イラクやシリアで猛威を振るっていた、IS(ISIL)の両国での動きが、大分穏やかになってきている。それはIS(ISIL)が国際展開を、本格的に始めているからでは、ないかと思われる。
以前から報告してきたように、IS(ISIL)はリビアに入り海岸線の都市を主に、支配しようとしてきている。これはリビアの石油の積出港を支配しよう、石油の生産地の油井を支配しよう、という目的からだと思われる。
しかし、リビアの石油を支配して、それを密売するということについては、必ずしも成功していないようだ。リビアのイスラム原理主義組織が、IS(ISIL)を支持してくれる、と思っていたのだろうが、リビア人はそう簡単ではなかった。
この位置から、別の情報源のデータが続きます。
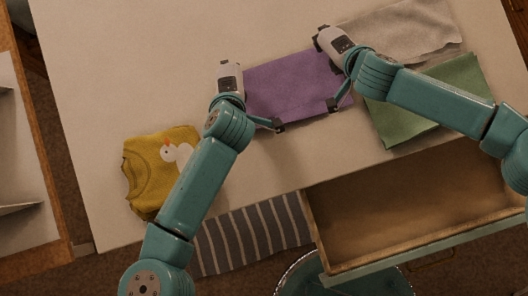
今ではIS(ISIL)の戦う主な相手は、リビアの正統政府の軍もそうだが、それに加え、イスラム原理主義組織になってきているのだ。
ここにきて、IS(ISIL)は石油ビジネスが、次第に難しくなってきていることに、気が付き始めているのではないか、たとえば、トルコの場合は既に、密売ルートとしては、極めて厳しい状況に、なってきているのだ。
そうした中で、IS(ISIL)の戦闘員が多数、アフガニスタンに移動している、というニュースが伝わってきている。どこまで本当かはわからないが、アラブのアッサフィール紙は、イラク・シリアのIS(ISIL)戦闘員の70パーセントが、既にアフガニスタンに移動した、ということだ。
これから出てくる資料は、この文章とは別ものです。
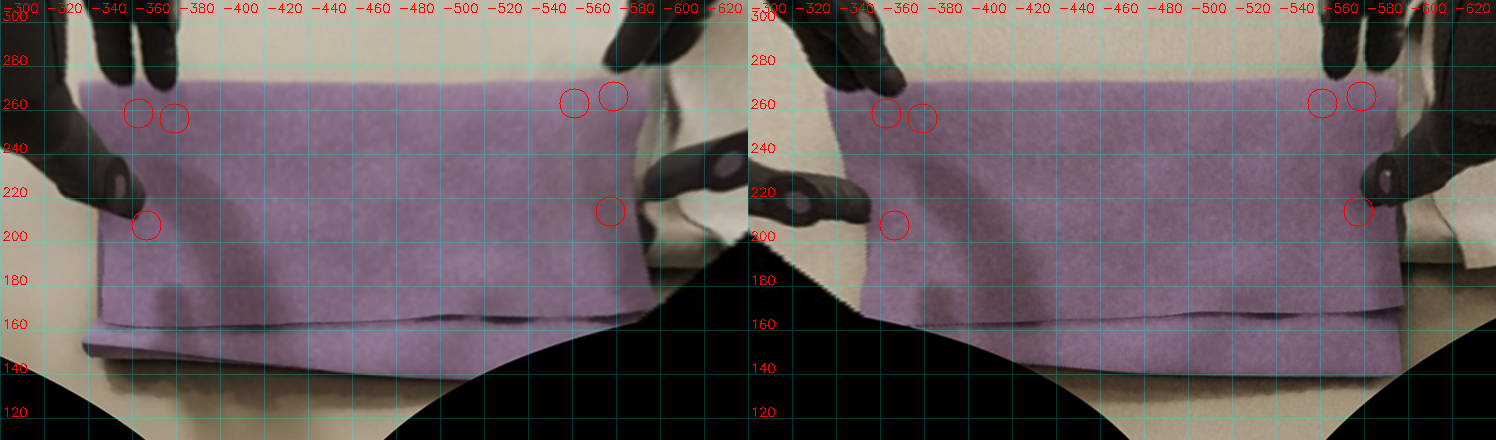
アフガニスタンではタリバン組織が、次第に力を増してきており、アメリカの支援する政府は、それとは反対に影響力を、低下させている。このタリバン組織のメンバーの、10パーセントがIS(ISIL)支持に、回っているということだ。
加えて、アフガニスタンの34の州のうちの25州で、IS(ISIL)は拠点を設けている、という報告もある。また、IS(ISIL)はシリアの本部ラッカから、1000万ドルという大金を既に、アフガニスタンに移送した、とも伝えられている。
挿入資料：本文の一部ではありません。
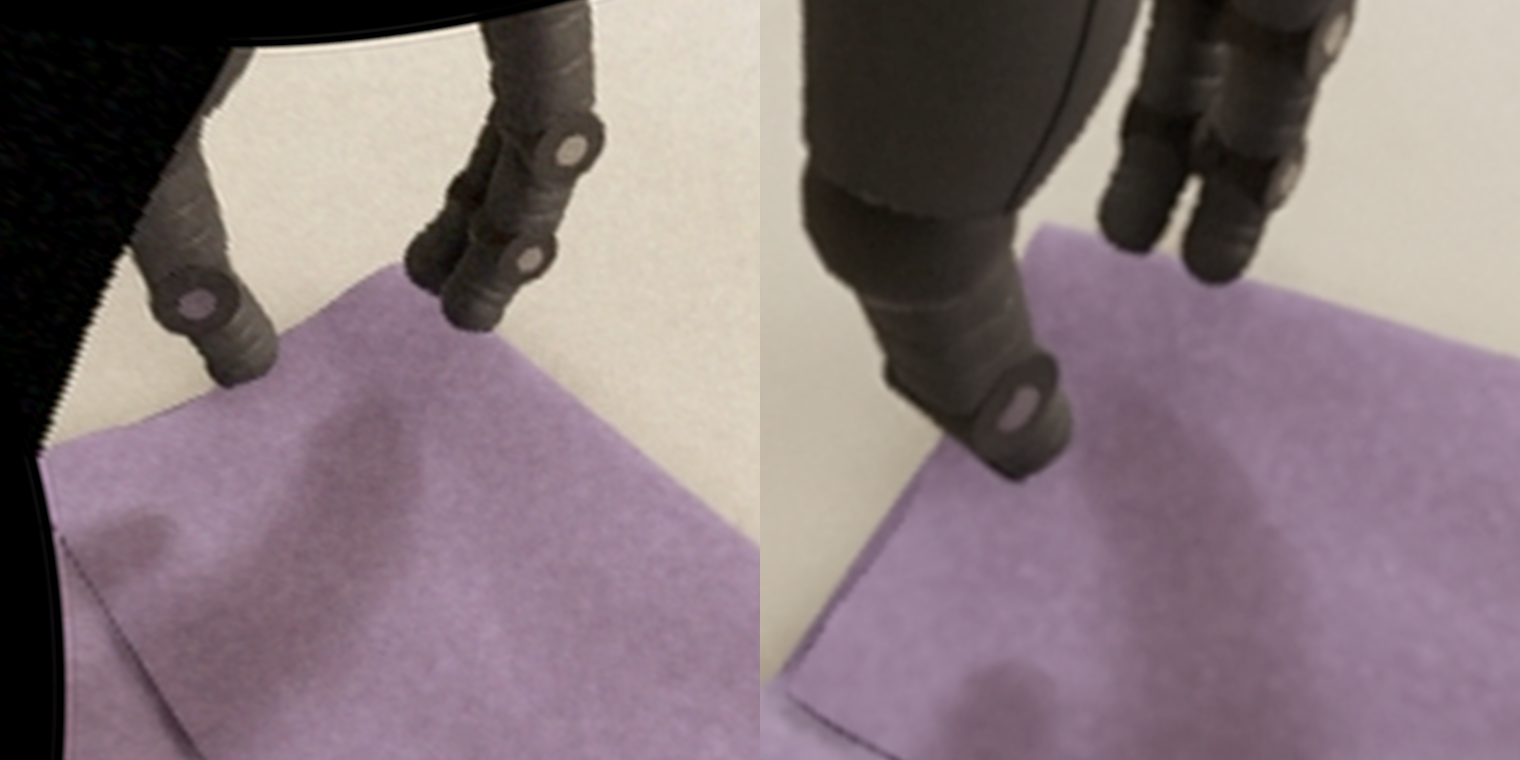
これは一体、何を意味しているのか、と考えてみたのだが、IS(ISIL)が石油の密売から、麻薬の密売に資金獲得の手段を、変えるということではないか、と思われる。述べるまでもなく、アフガニスタンは世界一の、アヘンの産地なのだ。
もし、この推測が正解であれば、今後、ロシアとヨーロッパに、大量のアヘンが密輸される、ということではないか。あるいは、中国もアヘンの有望な市場に、なるかもしれない。
述べるまでもなく、そうなれば、ヨーロッパやロシア、中国には甚大な被害が生まれ、かつ経済は後退することになろう。それを喜ぶのは誰なのか考えてみたいものだ。